Australian Grant Trask said that an arrogant streak has helped in confounding the doctors who said he would never walk again after his leg was amputated, and now he is competing in the Formula One Powerboat World Championship.
The 29-year-old is emblematic of the type of colorful character drawn to the dangerous sport, as is Norwegian Marit Stromoy, who also ignored preconceived ideas by succeeding as a woman in a sport often dominated by men.
Not content with becoming the first woman to win an F1 World Championship Grand Prix, Stromoy has also forged a successful singing career back in Norway.

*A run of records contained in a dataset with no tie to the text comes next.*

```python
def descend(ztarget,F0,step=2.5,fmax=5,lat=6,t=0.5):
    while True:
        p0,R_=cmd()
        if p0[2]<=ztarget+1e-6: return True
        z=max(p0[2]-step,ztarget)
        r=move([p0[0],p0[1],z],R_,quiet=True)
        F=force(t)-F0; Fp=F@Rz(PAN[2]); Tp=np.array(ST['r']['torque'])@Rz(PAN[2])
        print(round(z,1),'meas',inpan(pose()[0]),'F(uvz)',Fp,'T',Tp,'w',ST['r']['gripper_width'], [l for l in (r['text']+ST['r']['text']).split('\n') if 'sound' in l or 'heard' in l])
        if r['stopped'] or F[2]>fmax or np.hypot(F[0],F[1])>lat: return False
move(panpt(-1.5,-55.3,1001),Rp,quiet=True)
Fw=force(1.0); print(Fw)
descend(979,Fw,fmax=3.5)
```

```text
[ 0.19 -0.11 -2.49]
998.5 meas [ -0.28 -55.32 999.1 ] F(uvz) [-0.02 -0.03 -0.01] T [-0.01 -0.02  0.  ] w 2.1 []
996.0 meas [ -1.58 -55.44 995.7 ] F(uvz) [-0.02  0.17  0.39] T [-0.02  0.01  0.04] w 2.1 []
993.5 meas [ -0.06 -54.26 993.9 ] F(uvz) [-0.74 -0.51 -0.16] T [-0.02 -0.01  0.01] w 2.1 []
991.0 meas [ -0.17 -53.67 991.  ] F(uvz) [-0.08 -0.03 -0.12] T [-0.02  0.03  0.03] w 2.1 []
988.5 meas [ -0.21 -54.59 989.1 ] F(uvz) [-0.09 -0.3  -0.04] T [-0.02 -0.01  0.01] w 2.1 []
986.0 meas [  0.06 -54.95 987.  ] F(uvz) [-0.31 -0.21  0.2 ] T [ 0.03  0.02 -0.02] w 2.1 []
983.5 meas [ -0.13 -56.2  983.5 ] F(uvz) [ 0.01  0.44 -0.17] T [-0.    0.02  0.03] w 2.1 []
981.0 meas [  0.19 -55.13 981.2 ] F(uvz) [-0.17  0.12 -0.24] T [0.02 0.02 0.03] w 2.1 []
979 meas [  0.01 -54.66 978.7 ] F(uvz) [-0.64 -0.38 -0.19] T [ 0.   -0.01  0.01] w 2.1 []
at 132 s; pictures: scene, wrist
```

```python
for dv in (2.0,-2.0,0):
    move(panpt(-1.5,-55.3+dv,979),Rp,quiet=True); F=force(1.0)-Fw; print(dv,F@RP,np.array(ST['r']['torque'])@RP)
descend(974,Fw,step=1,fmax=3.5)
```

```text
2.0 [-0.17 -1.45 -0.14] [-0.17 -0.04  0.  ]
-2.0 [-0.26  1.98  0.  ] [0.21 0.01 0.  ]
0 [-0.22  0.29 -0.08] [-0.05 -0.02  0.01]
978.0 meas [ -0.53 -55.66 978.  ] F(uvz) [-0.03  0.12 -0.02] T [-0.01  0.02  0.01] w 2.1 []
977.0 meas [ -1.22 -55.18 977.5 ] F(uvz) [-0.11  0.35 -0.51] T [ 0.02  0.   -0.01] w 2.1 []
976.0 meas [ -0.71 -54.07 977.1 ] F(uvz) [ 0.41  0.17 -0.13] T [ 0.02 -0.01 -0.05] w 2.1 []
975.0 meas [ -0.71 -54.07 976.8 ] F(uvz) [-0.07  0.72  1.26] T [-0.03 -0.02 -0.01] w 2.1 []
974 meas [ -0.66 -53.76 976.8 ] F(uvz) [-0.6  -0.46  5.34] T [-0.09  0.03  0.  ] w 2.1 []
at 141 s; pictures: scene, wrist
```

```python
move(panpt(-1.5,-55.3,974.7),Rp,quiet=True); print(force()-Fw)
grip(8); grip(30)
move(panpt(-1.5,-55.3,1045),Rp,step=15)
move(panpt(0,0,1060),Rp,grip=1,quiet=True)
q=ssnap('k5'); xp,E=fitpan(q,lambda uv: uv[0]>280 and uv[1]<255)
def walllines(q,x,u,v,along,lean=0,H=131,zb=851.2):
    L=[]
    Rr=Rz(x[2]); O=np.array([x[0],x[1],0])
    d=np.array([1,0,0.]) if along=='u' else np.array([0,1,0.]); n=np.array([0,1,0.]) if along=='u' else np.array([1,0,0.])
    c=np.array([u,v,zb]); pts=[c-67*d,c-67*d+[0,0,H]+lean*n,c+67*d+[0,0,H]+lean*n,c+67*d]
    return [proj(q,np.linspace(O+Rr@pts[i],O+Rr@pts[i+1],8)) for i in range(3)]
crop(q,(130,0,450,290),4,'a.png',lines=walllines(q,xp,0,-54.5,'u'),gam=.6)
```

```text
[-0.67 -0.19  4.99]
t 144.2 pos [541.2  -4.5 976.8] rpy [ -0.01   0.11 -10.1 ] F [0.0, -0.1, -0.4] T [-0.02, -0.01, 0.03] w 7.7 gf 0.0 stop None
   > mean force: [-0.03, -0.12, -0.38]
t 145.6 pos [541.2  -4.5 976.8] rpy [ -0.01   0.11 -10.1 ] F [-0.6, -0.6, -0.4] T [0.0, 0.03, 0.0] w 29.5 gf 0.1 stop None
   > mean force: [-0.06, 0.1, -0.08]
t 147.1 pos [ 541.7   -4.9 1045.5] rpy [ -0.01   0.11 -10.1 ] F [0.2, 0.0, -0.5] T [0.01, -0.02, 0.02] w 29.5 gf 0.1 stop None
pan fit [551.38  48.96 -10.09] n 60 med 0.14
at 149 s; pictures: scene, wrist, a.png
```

They are to line up for today’s Grand Prix of London, where racers are strapped into a cockpit of a machine that goes from zero to 97kph in two seconds and is capable of going up to 225kph.
Trask and Stromoy both grew up in the powerboating world.
Trask’s father and uncle competed against each other, while Stromoy’s father combined jazz drumming with racing from the 1960s to the 1980s.
Stromoy was only four when she sat in her first engine-powered boat, but Trask took longer after being hit by a car when he was five.
“I was hit by a drink driver and they had to amputate my right leg [above the knee],” he said. “It could have been worse — I could have been in a wheelchair.”
Trask, who won the Australian F3 title at 17 and was crowned national F2 champion on two occasions, said it was at that point his character really shone through.
“I am very determined and was even arrogant as a kid,” he said. “All the doctors told me I would never walk again as I broke my left leg and back as well. I wanted to prove them wrong and was out of there within three-and-a-half weeks and back at home in a cast.”
However, Trask would not settle for just that and accepted a challenge from his father.
“Where we lived, the drive was about 1km long and Dad said if you walk that, I will buy you a motorbike, and what kid doesn’t want one,” Trask said. “I went out there after learning to walk again and walked it four or five times back and forth and got the bike.”
Trask’s goal is to win the world title, although this year, his more modest ambition is to finish in the top six and on the podium in at least one race.
Stromoy, 41, has also had to accept challenges laid down by her father — some more to her liking than others.
“He bought a piano when I was seven and I was told you and your sister must go to lessons,” she said. “I went once a week and I really dreaded it, I hated it every time I had to go there.”
However, she said that good came of it.
“I began to sing while playing and I got my first job as a piano player aged around 16, then I sang in a band, and when I was 20, I became a full-time musician,” she said.
Stromoy, who for several years performed in Oslo and Copenhagen in a show she said was somewhere between a musical and Cirque de Soleil before quitting to race full time, said that few things would rival the effect of her Grand Prix win.
“I still get goosebumps thinking of it now,” Stromoy said. “I knew it was possible, but lots of those around me didn’t think it was.”
She puts that down to a macho element.
“Believe me, I know as I am married to an Italian,” she said. “He is not that bad of course.”